Perle's metaphor, however, crumbles almost instantly. For starters, it's not like the CIA hadn't spent thousands of man-hours searching for an Al Qaeda-Iraq nexus. As Clinton terrorism specialist Daniel Benjamin has exhaustively documented, the CIA searched intensely and found little significant evidence. And that's the problem with Perle's analysis. He wanted forgone conclusions built into the intelligence analysts' assumptions. (The treasure must be hidden!) This methodology led the Bush administration to look past the CIA's caveat-riddled assessment of Saddam's WMD programs, overrule the Agency's doubts about whether Iraqi agents had tried to buy Nigerien yellowcake, and uncritically swallow testimony from defectors provided by the Iraqi National Congress. The infidels had entered the mosques.

Wolfowitz's belief in policy-maker supremacy is typical of the administration. Over the last four years, it has tried to transform bureaucratic experts from independent arbiters into authors of administration talking points. Consider the case of the Congressional Budget Office (CBO), which was founded in 1974 as part of a post-Watergate spree of good government reforms. It was intended to keep the Office of Management and Budget (OMB), which was lodged inside the White House, honest. The CBO has guarded its apolitical bona fides fiercely, hiring an ideologically diverse staff and refraining from public punditry that might cast doubts on its independence. It has consistently issued reports disputing the rosy budgetary assessments emanating from the White House. The Clinton administration, for example, spent its first term suffering CBO rebukes. When the CBO tallied up the costs of Clinton's health care plan, its analysis showed that the program would swell the deficit by $74 billion--a far cry from the $58 billion in net revenue that the Clintons had promised it would generate. "They are a fact-checker that keeps the administration honest," says the Urban Institute's Len Burman, a veteran of both the CBO and the Clinton Treasury Department.

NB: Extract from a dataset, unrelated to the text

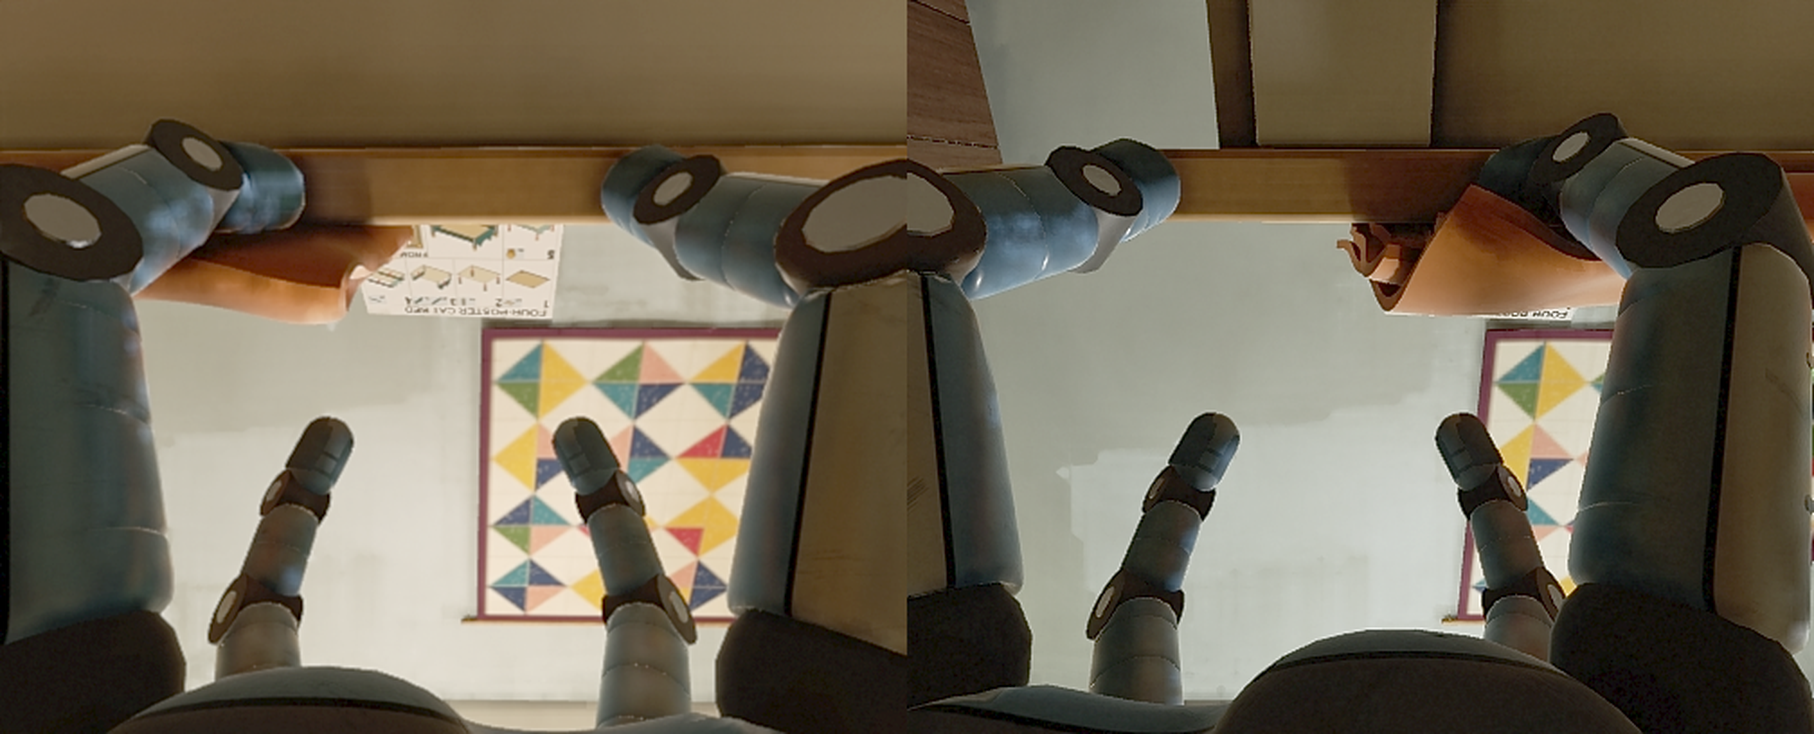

From its creation until last spring, the CBO calculated the effects of tax cuts and estimated growth using careful, consensus-minded econometric models. Conservatives derisively termed this method "static analysis." In its place, they wanted the CBO to adopt their more "dynamic" model--one that assumes, as supply-siders do, that cutting top marginal tax rates will dramatically increase incentives to work, spurring growth rates higher than any Keynesian would dare imagine possible. As conservatives describe it, this model would show that tax cuts would also give a healthy boost to government revenue. That is, when a tax cut is calculated dynamically, conservatives hope it will be shown to cost less money--an adjusted price tag that will make such cuts easier to sell the public. The conservatives' campaign succeeded, and, in the spring of 2003, the CBO used dynamic scoring for the first time.

But "static analysis" was part of the CBO's tradition of neutrality. When cobbling together its models for protecting economic growth, the CBO operated within the best progressive tradition of disinterested policy-making. It has, historically, based its predictions on a modest set of assumptions. While the CBO calculated the economic effects of government revenue lost from tax cuts, it steered clear of both Keynesian and supply-side models, which would require contentious predictions about how tax cuts influence savings and work. The CBO approach left much less room for individual economists to impose their own ideological and theoretical agendas. And, in the end, the method was a concession to the limits of economics: There's not much that the discipline can predict with great certainty, so static analysis limited itself to the few variables around which there was broad agreement.

The campaign to impose "dynamic scoring" is an effort to transform the CBO from an honest broker--one that uses calculations partial to neither the left nor the right--into an engine for supply-side economics. When conservatives attack government economists, who mostly oppose dynamic scoring, they level the classic criticism of the New Class: The experts are biased and corrupt. Attacks on the office by The Washington Times and The Wall Street Journal editorial pages have accused the CBO of using models that seem centrist and uncontroversial at first glance, but, in fact, are merely a ruse to distract from its closet Keynesian biases. Writing in the Journal, supply-sider Bruce Bartlett has charged, "Although the CBO would today deny being a bastion of Keynesianism, it continues to use methodologies devised during its early days, and many of its key players are still on board." The result is "an agency that has over the years been so supportive of the Democrats' agenda."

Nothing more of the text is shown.